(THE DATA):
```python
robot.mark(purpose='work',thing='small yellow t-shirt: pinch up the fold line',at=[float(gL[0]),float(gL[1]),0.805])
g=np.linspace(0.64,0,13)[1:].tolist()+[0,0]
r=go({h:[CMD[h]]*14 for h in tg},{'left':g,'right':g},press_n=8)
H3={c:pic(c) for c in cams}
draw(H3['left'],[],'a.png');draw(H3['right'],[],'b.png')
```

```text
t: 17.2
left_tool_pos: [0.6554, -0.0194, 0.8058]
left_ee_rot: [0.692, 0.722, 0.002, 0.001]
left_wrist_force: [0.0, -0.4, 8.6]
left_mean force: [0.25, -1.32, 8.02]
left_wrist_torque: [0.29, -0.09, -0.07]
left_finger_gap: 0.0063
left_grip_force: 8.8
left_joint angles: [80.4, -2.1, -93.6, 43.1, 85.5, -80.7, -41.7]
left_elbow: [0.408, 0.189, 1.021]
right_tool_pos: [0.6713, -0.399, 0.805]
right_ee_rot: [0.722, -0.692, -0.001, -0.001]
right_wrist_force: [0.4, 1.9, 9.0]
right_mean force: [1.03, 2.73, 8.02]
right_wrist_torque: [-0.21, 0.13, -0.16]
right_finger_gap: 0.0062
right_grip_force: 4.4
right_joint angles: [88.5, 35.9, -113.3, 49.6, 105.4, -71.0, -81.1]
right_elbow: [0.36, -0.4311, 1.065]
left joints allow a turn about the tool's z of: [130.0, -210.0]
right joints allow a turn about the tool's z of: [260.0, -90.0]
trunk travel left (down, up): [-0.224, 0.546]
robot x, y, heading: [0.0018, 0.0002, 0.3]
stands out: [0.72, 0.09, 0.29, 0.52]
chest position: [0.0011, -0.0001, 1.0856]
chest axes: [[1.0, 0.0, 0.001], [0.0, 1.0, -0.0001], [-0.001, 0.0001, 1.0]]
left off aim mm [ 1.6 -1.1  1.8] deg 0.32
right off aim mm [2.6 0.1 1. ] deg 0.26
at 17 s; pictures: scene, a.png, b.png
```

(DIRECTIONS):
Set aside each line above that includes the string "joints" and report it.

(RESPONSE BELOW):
left joints allow a turn about the tool's z of: [130.0, -210.0]
right joints allow a turn about the tool's z of: [260.0, -90.0]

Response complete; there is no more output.